Life at a cat shelter is never static.  I went out of town for three days this weekend, and came back to find that eight cats had been adopted and eleven new ones admitted to take their place.  Those are just numbers, of course…it’s rare that we are able to appreciate the stories behind the numbers.  If ever there were a time for me to step back and reflect on the impact of the work we do here, though, it would be this one.
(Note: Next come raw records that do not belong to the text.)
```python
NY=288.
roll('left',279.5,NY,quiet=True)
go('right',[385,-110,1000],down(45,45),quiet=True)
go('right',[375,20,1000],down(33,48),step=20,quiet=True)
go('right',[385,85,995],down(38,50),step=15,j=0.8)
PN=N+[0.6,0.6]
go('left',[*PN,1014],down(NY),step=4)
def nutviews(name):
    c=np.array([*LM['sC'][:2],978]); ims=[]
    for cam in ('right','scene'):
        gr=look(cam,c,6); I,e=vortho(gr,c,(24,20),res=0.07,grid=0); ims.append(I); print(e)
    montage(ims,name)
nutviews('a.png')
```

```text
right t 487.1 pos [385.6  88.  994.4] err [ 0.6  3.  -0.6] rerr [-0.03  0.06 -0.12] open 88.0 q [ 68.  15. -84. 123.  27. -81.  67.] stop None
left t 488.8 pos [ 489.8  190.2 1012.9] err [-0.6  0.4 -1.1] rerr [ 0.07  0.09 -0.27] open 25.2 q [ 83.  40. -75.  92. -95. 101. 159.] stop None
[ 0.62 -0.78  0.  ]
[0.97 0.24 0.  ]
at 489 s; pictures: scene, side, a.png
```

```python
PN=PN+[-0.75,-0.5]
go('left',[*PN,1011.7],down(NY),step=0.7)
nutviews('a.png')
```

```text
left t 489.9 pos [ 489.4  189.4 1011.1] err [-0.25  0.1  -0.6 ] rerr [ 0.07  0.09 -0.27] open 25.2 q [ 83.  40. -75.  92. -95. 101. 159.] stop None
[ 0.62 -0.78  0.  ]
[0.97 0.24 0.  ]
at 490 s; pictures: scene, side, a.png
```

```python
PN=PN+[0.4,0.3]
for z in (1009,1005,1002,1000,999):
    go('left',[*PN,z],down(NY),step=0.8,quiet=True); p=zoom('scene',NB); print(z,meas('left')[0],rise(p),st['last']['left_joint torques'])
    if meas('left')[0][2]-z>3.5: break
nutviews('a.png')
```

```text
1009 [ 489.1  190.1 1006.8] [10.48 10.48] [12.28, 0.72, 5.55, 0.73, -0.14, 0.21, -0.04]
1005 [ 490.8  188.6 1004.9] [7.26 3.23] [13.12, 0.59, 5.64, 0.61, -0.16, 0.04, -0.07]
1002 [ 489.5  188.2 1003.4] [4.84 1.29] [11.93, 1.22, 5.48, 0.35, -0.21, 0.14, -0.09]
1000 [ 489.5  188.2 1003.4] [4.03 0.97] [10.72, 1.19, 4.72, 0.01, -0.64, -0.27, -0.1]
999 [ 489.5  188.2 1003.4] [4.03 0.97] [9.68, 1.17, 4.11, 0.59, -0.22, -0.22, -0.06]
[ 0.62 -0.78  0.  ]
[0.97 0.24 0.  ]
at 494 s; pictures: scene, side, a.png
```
I was in California for a memorial service.  My grandfather passed away last Fall, and the family was only now, at the beginning of Spring, finally able to gather together and scatter his ashes in Monterey Bay.  I won’t go into the emotional impact this trip or his passing had on me, but I will say (and perhaps I should apologize for the cliché) that my grandfather was pivotal in making me the person I am.  Above everything, he valued his capacity to care for his friends and family, and he seldom if ever expected anything in return.

My job in the Tree House Clinic has given me the ability to exercise the values that he passed on to me and to all the people who loved him.  While I am by no means the sort of magnanimous man that my grandfather was, I like to think that the work I do here would make him proud, that by caring for sick and injured beings (even though they may not be human beings), I am increasing my capacity to do the occasionally thankless business of sacrificing myself in some way for the good of others, something he never stopped doing.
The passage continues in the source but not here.